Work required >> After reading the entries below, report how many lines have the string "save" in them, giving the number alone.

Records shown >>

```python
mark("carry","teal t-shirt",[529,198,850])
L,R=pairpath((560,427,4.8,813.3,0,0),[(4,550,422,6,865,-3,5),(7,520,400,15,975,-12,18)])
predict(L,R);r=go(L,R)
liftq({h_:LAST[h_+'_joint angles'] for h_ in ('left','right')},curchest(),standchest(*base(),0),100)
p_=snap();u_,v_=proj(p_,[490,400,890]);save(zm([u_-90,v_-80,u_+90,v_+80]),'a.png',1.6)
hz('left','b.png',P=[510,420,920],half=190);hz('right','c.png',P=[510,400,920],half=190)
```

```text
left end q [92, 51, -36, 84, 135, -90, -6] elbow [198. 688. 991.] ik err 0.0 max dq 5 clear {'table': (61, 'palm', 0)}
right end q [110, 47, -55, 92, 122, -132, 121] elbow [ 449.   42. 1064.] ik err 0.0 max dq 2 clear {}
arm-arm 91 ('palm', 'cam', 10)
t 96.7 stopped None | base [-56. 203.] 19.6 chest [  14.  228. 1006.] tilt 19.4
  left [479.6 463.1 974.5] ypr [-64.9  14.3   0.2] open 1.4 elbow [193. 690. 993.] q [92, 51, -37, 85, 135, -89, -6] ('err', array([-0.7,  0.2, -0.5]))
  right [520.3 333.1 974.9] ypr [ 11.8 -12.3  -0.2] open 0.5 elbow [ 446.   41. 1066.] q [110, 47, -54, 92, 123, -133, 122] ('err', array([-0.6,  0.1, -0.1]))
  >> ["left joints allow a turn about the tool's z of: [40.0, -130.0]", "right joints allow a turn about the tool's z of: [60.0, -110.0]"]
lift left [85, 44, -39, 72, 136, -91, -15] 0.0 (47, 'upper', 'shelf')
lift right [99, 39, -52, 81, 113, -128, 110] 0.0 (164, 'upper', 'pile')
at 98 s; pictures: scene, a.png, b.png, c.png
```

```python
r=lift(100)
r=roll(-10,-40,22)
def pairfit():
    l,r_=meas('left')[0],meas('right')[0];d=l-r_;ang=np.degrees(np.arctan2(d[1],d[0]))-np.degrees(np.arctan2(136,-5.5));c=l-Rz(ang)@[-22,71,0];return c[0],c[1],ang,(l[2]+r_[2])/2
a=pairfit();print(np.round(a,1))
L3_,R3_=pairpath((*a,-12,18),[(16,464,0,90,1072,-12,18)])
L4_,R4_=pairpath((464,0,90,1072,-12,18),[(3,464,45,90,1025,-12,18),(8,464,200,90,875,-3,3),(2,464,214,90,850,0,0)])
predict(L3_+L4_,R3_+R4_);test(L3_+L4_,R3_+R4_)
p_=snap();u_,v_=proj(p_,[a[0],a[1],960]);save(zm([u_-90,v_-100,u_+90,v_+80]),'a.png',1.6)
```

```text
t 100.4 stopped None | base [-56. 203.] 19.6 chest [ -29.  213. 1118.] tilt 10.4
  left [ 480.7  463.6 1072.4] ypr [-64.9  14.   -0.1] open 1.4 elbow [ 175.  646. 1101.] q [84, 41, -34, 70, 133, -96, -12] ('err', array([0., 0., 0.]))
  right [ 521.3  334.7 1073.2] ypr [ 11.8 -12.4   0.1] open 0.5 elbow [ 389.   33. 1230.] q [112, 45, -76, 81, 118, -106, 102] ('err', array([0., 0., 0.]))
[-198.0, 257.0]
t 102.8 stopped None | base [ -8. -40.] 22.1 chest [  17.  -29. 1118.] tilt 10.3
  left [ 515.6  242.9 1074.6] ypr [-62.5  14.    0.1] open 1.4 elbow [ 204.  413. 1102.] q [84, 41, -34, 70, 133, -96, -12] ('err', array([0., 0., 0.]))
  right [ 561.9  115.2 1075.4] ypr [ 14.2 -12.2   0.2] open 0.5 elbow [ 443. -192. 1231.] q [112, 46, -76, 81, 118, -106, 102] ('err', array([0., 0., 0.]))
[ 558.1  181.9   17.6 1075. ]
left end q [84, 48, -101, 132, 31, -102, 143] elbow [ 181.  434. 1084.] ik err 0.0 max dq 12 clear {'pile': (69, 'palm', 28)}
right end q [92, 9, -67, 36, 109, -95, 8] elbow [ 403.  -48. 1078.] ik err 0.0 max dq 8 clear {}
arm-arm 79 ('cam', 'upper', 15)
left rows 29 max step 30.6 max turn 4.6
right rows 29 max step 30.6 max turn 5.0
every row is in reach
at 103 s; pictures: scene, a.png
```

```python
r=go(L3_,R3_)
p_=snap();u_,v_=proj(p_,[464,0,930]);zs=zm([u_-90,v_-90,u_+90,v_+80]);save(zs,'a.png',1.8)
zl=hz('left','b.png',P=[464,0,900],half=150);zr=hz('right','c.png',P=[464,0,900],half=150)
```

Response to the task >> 3